By G.R. Nanda

Through the lush green, Father Hawk jogged, cutting through and separating clumps of grass. He accidentally ran into herds of large, furry and brown bison who grunted at his approach or butted their huge horn-studded heads at him. When they did this, he had to frantically scuttle around the herds or flap his wings and hover away as quickly as he could.
Without his godhood, the stamina in his flight had been taken away. He occasionally soared far above the heads of packed animals alongside other winged creatures as they and the grass zoomed by in blurs. However, he wasn’t used to flying with such effort– such exertion on his wings. So, he found he couldn’t fly for long periods of time. He needed to rest from each flight and practice again.
So, most of his time was spent on foot, moving through the grass. Here, he was likely to be confronted by– if not bison, other animals who were usually bigger than him such as squirrels or long muscular deer who leaped over him while Father Hawk tried to avoid getting trampled by their legs.
It was a hardship he wasn’t used to. He toiled from hour to hour, scuttling through the long and endless grass under the endless white sky.
When he rested in between periods of flight, he walked through the grass. Finally, he had to rest from walking itself.
He stumbled into a patch of shorter grasses bordered by taller grasses when the sun had almost passed completely overhead. The sky was dimmer– not quite the brightsheet of white it once was. Now, it was a duller grey appearing like an overhead rock.
All around him in the distance, critters chirped and out of the endless thickets of grass appeared tiny mosquitoes and other dark insects. They fluttered with wings in the air and crawled and scuttled with little skinny legs on the dirt and on blades of grass.
They buzzed around Father hawk and sometimes nipped at his feathers and beak. When that happened, he always flinched, tried to swat them away or both.
The air was filled with the scent of dirt and below Father Hawk’s feet, the undergrowth of clustered dried grass.

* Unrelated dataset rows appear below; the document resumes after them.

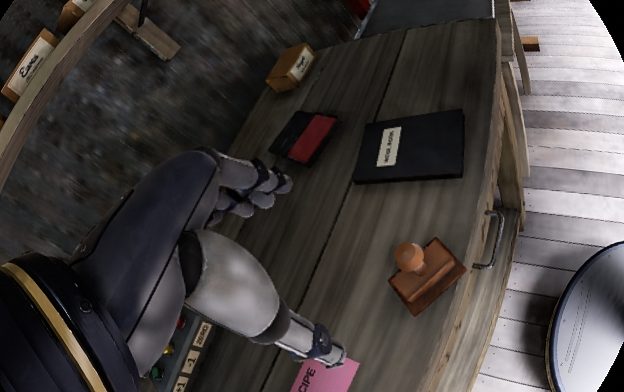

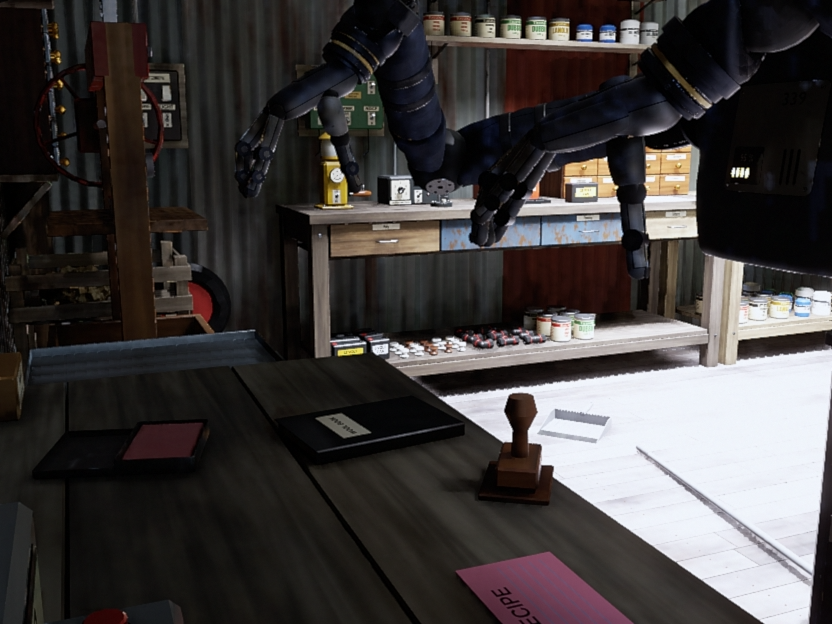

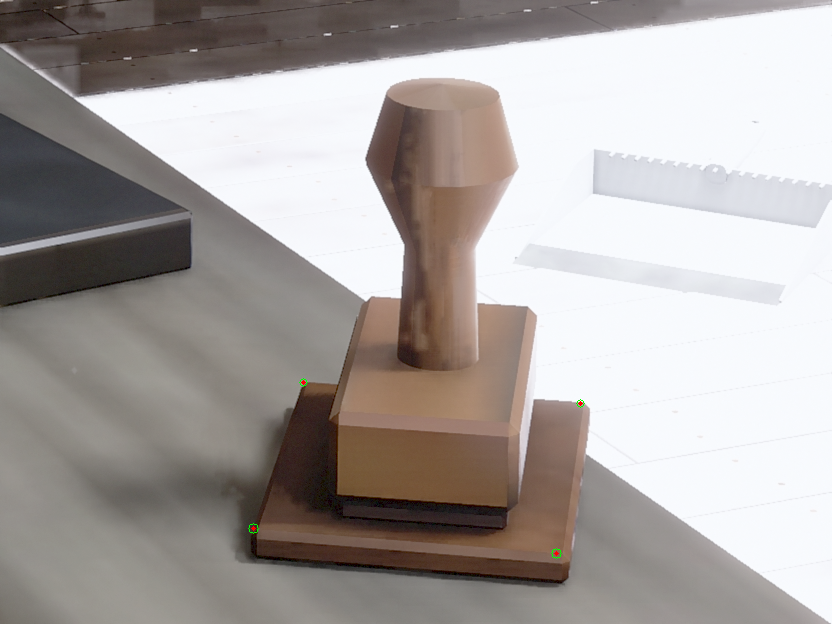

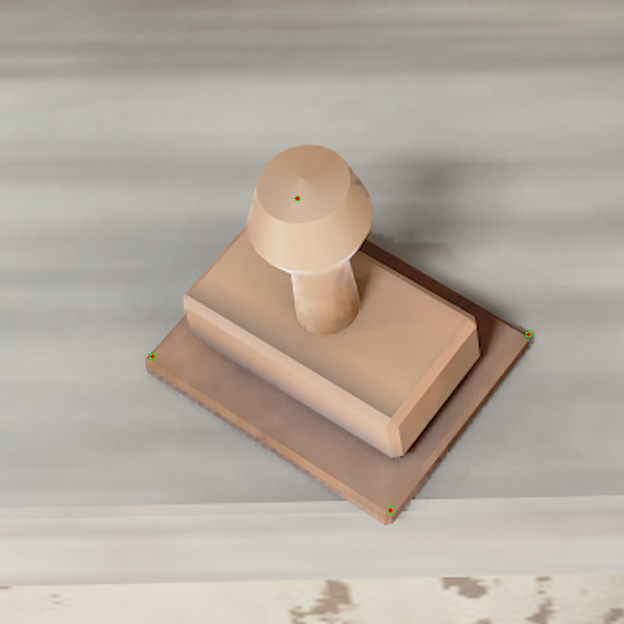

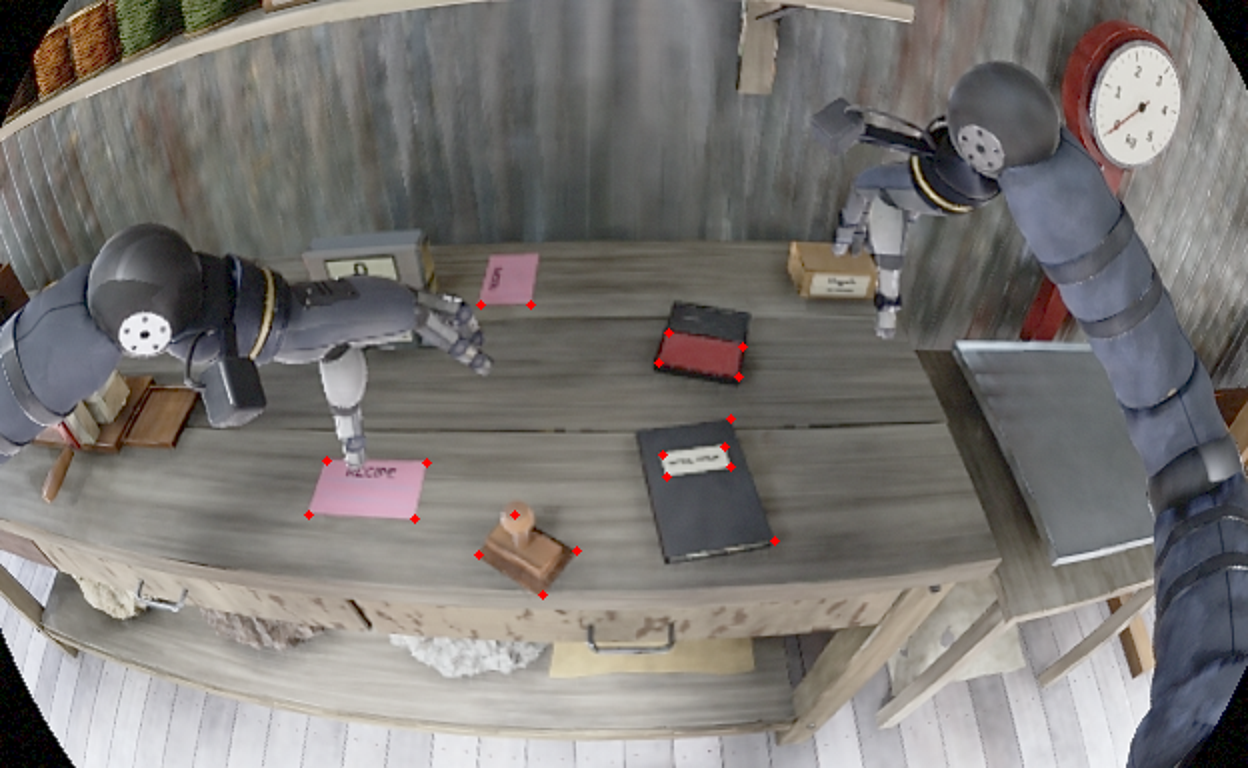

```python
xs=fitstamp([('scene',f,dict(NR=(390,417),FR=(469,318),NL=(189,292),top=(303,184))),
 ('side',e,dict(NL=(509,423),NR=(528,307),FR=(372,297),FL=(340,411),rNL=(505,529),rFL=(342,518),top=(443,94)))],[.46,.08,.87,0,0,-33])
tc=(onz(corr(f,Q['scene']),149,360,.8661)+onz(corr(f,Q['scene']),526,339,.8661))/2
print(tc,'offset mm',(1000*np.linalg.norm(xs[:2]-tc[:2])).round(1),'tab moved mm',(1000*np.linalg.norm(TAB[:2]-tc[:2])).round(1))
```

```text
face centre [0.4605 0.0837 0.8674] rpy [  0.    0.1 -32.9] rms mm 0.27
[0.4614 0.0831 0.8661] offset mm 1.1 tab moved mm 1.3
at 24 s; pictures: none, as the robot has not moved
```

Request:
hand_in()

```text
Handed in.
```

The former was dank and heavily odorous while the former was lightly musty.
Father Hawk had gotten so used to the feeling of sleek grass needles brushing his feathers, ruffling them. He was almost as accustomed to the grass as he had been the chilly vacuum of space pressing on his feathers, flattening them as he flapped his wings, flying through the cosmos.
There was a slight chill in the air and sporadic winds to waft it that were stronger than they were when it was brighter earlier in the day.
In this place. Inside of the huntsman’s soul.
Father Hawk huffed and then buckled down onto his knees. Up above, still visible through the border of tall looming grass, was the lump of Coyote’s Rock. It was still massive. But seemingly more so than before when Father Hawk was farther from it. But it wasn’t close enough. The dark mass that it was, was only so close that its outline had expanded a little bit.
The rock itself could now only barely be seen through the grey slivers in between the shrouding tendrils of black fog. The fog seemed to have grown thicker and blacker as the sun had passed overhead.
The Coyote himself couldn’t be seen at all.
Father Hawk closed his eyes and allowed his body to crumple to the ground. He fell on his side and rolled onto his back. He let his head loll back and sighed deeply.
He was so tired. Lying down, all of the fatigue of the day’s activity seeped in. Settling over him like a blanket that weighed him down. He couldn’t move anything. Except for his eyelids which he opened a crack, but while he felt their new weight threatening to close in.
Over him, away from the bordering grass of the edges, towards the center of his vision, a field of millions of glowing white stars beckoned him. It was breathtaking. And even more endless than these grasslands.
Father Hawk inhaled slowly. It was fresh air and delicious to his taxed lungs. He exhaled and as he did, his eyelids grew heavier and moved slightly closer.
“Aaaaaaaaaahhhhhhh…………….” he said quietly.
He scanned the sea of stars and its few tendrils of colorful gaseous nebula, searching for,
“Huntsman.” His voice was a whisper. If he was going to get the Huntsman’s attention, he would have to be louder because he would be a constellation of the sky. He was just too tired. “Where are you?” he whispered. “Oh, Huntsman, where are you? Talk to me. I know you’re there somewhere. Why would you leave now? Did I do well today? I did a lot. I think I did well. Oh, Huntsman…………….”
With that, his eyes closed and sleep overtook him, leaving the sea of stars as his last sight of the day.